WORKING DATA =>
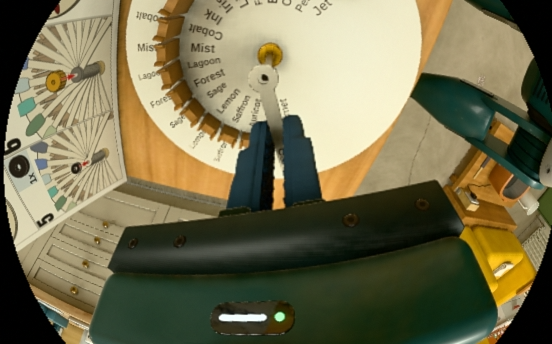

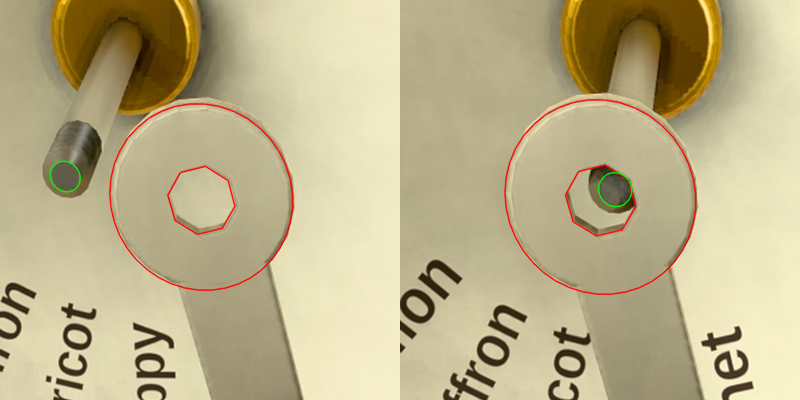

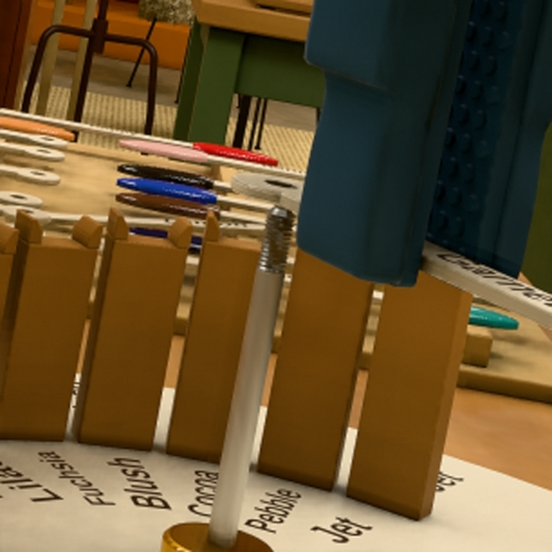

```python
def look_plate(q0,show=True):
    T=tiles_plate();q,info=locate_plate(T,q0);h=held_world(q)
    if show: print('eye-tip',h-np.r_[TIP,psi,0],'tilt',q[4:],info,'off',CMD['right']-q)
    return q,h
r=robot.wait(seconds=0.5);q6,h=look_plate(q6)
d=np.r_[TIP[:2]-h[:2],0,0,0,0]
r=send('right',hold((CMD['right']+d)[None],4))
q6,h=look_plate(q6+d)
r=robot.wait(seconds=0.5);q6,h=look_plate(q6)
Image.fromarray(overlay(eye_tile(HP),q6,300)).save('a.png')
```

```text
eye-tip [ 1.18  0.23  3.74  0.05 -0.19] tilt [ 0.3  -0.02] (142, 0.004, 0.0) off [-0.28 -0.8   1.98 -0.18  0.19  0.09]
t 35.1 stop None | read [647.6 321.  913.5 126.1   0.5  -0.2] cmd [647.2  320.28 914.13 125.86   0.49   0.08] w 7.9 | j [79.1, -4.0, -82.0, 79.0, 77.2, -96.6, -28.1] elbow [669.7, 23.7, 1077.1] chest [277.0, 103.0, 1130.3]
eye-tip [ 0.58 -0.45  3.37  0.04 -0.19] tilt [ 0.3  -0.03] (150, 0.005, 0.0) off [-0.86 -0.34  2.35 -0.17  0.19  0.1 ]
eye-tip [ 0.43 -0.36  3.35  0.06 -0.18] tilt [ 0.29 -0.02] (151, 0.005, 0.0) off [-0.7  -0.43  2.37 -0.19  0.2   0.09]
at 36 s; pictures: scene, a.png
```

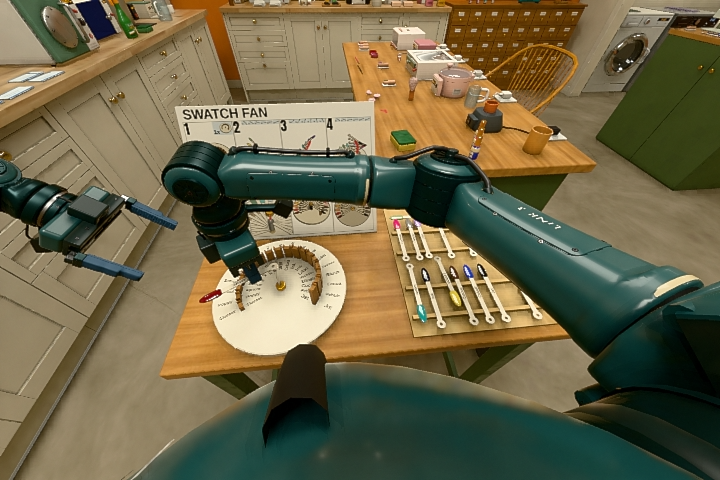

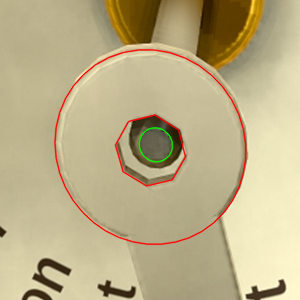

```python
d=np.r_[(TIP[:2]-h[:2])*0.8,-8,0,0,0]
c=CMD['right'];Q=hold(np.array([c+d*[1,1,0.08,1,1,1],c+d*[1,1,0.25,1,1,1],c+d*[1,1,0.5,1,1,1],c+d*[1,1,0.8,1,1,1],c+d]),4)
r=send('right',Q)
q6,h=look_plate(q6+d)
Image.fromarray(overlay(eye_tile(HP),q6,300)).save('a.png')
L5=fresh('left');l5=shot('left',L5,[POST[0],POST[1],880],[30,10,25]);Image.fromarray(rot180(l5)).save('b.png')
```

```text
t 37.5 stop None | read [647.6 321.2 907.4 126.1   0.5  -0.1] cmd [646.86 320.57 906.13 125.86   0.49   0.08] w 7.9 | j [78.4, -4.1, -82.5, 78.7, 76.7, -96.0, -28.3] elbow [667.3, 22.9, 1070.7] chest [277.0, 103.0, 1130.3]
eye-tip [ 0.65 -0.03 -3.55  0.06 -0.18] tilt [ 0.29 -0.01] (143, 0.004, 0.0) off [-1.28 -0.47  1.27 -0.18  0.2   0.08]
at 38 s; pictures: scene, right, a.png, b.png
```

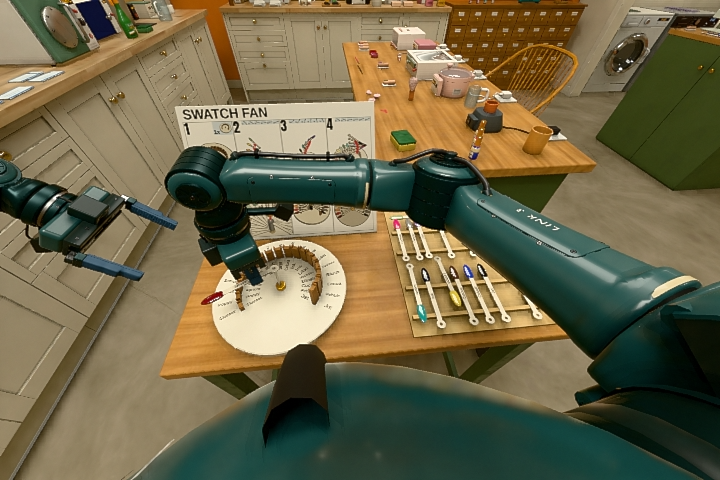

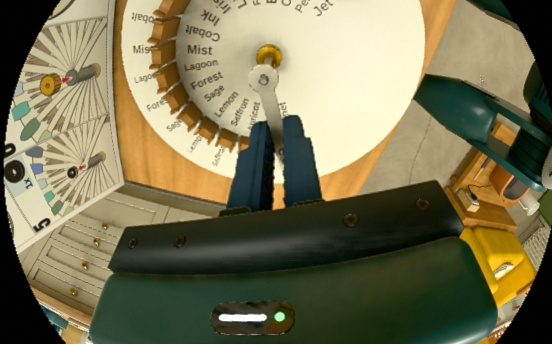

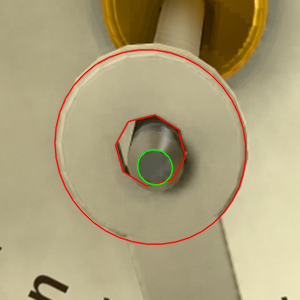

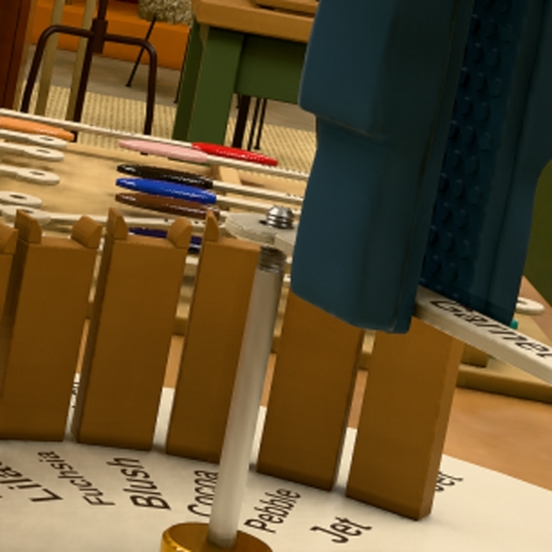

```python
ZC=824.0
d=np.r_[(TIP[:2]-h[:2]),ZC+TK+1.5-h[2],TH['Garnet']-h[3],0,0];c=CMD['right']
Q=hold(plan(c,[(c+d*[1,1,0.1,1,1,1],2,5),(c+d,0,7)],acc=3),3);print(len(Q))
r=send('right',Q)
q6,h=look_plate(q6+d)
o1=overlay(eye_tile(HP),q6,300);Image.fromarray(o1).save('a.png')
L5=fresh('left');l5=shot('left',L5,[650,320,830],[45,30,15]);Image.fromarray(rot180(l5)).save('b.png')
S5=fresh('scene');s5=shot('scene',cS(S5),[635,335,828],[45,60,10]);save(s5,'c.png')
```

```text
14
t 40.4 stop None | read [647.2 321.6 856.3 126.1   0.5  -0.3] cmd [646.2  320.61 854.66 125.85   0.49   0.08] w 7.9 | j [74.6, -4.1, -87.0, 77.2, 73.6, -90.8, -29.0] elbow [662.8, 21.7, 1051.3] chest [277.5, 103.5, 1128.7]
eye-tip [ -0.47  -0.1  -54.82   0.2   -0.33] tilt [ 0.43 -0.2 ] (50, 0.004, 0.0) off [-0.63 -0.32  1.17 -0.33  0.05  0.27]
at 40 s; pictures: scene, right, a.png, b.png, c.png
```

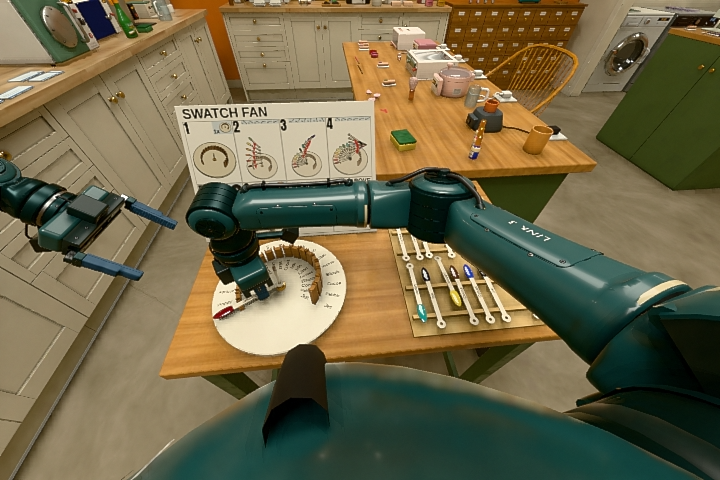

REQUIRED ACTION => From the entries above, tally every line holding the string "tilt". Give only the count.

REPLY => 6